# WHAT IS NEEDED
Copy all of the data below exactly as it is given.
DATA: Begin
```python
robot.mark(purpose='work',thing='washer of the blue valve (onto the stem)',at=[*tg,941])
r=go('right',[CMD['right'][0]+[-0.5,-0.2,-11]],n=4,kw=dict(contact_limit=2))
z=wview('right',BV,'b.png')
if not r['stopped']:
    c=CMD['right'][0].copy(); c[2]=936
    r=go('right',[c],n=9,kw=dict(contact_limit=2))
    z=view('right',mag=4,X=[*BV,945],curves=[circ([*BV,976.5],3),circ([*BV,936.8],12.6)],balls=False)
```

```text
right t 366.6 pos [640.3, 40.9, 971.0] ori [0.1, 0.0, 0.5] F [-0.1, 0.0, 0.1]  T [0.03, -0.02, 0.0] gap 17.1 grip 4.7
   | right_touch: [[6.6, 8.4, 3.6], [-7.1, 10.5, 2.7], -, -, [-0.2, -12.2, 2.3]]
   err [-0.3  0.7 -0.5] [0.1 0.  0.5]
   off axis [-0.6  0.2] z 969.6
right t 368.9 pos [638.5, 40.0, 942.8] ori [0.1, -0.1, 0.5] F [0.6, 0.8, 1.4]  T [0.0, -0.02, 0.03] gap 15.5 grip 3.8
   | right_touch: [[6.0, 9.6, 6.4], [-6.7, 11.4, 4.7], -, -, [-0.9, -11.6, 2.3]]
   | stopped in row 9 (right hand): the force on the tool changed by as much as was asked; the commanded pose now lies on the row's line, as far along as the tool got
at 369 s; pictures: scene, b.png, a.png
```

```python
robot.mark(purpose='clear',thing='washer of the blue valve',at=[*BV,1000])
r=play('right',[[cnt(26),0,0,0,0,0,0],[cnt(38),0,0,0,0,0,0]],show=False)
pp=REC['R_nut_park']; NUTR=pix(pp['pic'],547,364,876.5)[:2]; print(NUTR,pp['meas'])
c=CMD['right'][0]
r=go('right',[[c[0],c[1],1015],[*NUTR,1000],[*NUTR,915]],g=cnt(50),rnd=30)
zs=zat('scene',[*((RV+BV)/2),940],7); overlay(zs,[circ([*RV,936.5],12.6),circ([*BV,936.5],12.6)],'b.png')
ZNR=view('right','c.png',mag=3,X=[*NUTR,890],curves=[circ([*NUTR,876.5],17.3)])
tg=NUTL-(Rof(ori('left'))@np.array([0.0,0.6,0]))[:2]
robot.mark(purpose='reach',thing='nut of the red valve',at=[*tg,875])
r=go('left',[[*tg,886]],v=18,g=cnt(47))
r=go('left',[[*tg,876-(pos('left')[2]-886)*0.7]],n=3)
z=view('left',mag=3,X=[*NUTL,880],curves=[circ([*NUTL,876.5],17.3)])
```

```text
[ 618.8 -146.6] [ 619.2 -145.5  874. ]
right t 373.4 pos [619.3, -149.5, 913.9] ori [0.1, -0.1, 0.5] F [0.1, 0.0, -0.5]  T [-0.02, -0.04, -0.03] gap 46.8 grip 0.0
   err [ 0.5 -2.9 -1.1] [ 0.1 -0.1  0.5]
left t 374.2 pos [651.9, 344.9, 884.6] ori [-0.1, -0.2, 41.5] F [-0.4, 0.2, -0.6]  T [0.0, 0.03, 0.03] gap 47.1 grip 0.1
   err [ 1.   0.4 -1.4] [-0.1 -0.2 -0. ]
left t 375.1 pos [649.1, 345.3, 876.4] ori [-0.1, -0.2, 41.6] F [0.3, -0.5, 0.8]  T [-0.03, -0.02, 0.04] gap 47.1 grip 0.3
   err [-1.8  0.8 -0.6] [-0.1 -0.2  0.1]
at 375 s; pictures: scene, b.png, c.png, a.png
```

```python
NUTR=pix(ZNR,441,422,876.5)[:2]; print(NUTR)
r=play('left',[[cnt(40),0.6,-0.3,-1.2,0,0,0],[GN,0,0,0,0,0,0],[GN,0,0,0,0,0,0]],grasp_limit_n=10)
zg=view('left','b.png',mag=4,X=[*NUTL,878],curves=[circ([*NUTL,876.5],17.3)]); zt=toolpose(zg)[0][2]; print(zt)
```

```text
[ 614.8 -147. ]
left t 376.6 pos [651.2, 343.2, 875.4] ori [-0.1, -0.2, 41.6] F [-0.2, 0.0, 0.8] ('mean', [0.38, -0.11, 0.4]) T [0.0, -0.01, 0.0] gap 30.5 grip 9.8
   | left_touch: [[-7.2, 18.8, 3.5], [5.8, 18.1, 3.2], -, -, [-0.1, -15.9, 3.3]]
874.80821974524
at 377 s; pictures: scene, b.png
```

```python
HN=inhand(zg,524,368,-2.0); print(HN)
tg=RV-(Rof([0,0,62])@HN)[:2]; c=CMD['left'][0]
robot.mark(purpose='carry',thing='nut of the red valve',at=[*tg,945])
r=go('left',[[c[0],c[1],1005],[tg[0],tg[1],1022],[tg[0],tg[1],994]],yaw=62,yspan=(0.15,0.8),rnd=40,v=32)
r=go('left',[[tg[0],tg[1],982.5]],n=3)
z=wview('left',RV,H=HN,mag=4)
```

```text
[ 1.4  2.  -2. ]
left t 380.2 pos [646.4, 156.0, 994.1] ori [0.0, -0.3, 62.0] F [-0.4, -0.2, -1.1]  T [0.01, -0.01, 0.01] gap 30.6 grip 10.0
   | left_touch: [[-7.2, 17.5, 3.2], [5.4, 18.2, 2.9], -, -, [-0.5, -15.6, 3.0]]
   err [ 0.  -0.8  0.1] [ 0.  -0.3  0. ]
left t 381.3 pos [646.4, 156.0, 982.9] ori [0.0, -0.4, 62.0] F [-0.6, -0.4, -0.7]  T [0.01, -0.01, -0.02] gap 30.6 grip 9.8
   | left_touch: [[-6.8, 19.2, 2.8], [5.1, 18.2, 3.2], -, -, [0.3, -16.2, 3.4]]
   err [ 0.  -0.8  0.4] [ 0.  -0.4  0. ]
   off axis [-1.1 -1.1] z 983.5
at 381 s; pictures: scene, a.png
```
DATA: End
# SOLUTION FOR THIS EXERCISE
```python
robot.mark(purpose='work',thing='washer of the blue valve (onto the stem)',at=[*tg,941])
r=go('right',[CMD['right'][0]+[-0.5,-0.2,-11]],n=4,kw=dict(contact_limit=2))
z=wview('right',BV,'b.png')
if not r['stopped']:
    c=CMD['right'][0].copy(); c[2]=936
    r=go('right',[c],n=9,kw=dict(contact_limit=2))
    z=view('right',mag=4,X=[*BV,945],curves=[circ([*BV,976.5],3),circ([*BV,936.8],12.6)],balls=False)
```

```text
right t 366.6 pos [640.3, 40.9, 971.0] ori [0.1, 0.0, 0.5] F [-0.1, 0.0, 0.1]  T [0.03, -0.02, 0.0] gap 17.1 grip 4.7
   | right_touch: [[6.6, 8.4, 3.6], [-7.1, 10.5, 2.7], -, -, [-0.2, -12.2, 2.3]]
   err [-0.3  0.7 -0.5] [0.1 0.  0.5]
   off axis [-0.6  0.2] z 969.6
right t 368.9 pos [638.5, 40.0, 942.8] ori [0.1, -0.1, 0.5] F [0.6, 0.8, 1.4]  T [0.0, -0.02, 0.03] gap 15.5 grip 3.8
   | right_touch: [[6.0, 9.6, 6.4], [-6.7, 11.4, 4.7], -, -, [-0.9, -11.6, 2.3]]
   | stopped in row 9 (right hand): the force on the tool changed by as much as was asked; the commanded pose now lies on the row's line, as far along as the tool got
at 369 s; pictures: scene, b.png, a.png
```

```python
robot.mark(purpose='clear',thing='washer of the blue valve',at=[*BV,1000])
r=play('right',[[cnt(26),0,0,0,0,0,0],[cnt(38),0,0,0,0,0,0]],show=False)
pp=REC['R_nut_park']; NUTR=pix(pp['pic'],547,364,876.5)[:2]; print(NUTR,pp['meas'])
c=CMD['right'][0]
r=go('right',[[c[0],c[1],1015],[*NUTR,1000],[*NUTR,915]],g=cnt(50),rnd=30)
zs=zat('scene',[*((RV+BV)/2),940],7); overlay(zs,[circ([*RV,936.5],12.6),circ([*BV,936.5],12.6)],'b.png')
ZNR=view('right','c.png',mag=3,X=[*NUTR,890],curves=[circ([*NUTR,876.5],17.3)])
tg=NUTL-(Rof(ori('left'))@np.array([0.0,0.6,0]))[:2]
robot.mark(purpose='reach',thing='nut of the red valve',at=[*tg,875])
r=go('left',[[*tg,886]],v=18,g=cnt(47))
r=go('left',[[*tg,876-(pos('left')[2]-886)*0.7]],n=3)
z=view('left',mag=3,X=[*NUTL,880],curves=[circ([*NUTL,876.5],17.3)])
```

```text
[ 618.8 -146.6] [ 619.2 -145.5  874. ]
right t 373.4 pos [619.3, -149.5, 913.9] ori [0.1, -0.1, 0.5] F [0.1, 0.0, -0.5]  T [-0.02, -0.04, -0.03] gap 46.8 grip 0.0
   err [ 0.5 -2.9 -1.1] [ 0.1 -0.1  0.5]
left t 374.2 pos [651.9, 344.9, 884.6] ori [-0.1, -0.2, 41.5] F [-0.4, 0.2, -0.6]  T [0.0, 0.03, 0.03] gap 47.1 grip 0.1
   err [ 1.   0.4 -1.4] [-0.1 -0.2 -0. ]
left t 375.1 pos [649.1, 345.3, 876.4] ori [-0.1, -0.2, 41.6] F [0.3, -0.5, 0.8]  T [-0.03, -0.02, 0.04] gap 47.1 grip 0.3
   err [-1.8  0.8 -0.6] [-0.1 -0.2  0.1]
at 375 s; pictures: scene, b.png, c.png, a.png
```

```python
NUTR=pix(ZNR,441,422,876.5)[:2]; print(NUTR)
r=play('left',[[cnt(40),0.6,-0.3,-1.2,0,0,0],[GN,0,0,0,0,0,0],[GN,0,0,0,0,0,0]],grasp_limit_n=10)
zg=view('left','b.png',mag=4,X=[*NUTL,878],curves=[circ([*NUTL,876.5],17.3)]); zt=toolpose(zg)[0][2]; print(zt)
```

```text
[ 614.8 -147. ]
left t 376.6 pos [651.2, 343.2, 875.4] ori [-0.1, -0.2, 41.6] F [-0.2, 0.0, 0.8] ('mean', [0.38, -0.11, 0.4]) T [0.0, -0.01, 0.0] gap 30.5 grip 9.8
   | left_touch: [[-7.2, 18.8, 3.5], [5.8, 18.1, 3.2], -, -, [-0.1, -15.9, 3.3]]
874.80821974524
at 377 s; pictures: scene, b.png
```

```python
HN=inhand(zg,524,368,-2.0); print(HN)
tg=RV-(Rof([0,0,62])@HN)[:2]; c=CMD['left'][0]
robot.mark(purpose='carry',thing='nut of the red valve',at=[*tg,945])
r=go('left',[[c[0],c[1],1005],[tg[0],tg[1],1022],[tg[0],tg[1],994]],yaw=62,yspan=(0.15,0.8),rnd=40,v=32)
r=go('left',[[tg[0],tg[1],982.5]],n=3)
z=wview('left',RV,H=HN,mag=4)
```

```text
[ 1.4  2.  -2. ]
left t 380.2 pos [646.4, 156.0, 994.1] ori [0.0, -0.3, 62.0] F [-0.4, -0.2, -1.1]  T [0.01, -0.01, 0.01] gap 30.6 grip 10.0
   | left_touch: [[-7.2, 17.5, 3.2], [5.4, 18.2, 2.9], -, -, [-0.5, -15.6, 3.0]]
   err [ 0.  -0.8  0.1] [ 0.  -0.3  0. ]
left t 381.3 pos [646.4, 156.0, 982.9] ori [0.0, -0.4, 62.0] F [-0.6, -0.4, -0.7]  T [0.01, -0.01, -0.02] gap 30.6 grip 9.8
   | left_touch: [[-6.8, 19.2, 2.8], [5.1, 18.2, 3.2], -, -, [0.3, -16.2, 3.4]]
   err [ 0.  -0.8  0.4] [ 0.  -0.4  0. ]
   off axis [-1.1 -1.1] z 983.5
at 381 s; pictures: scene, a.png
```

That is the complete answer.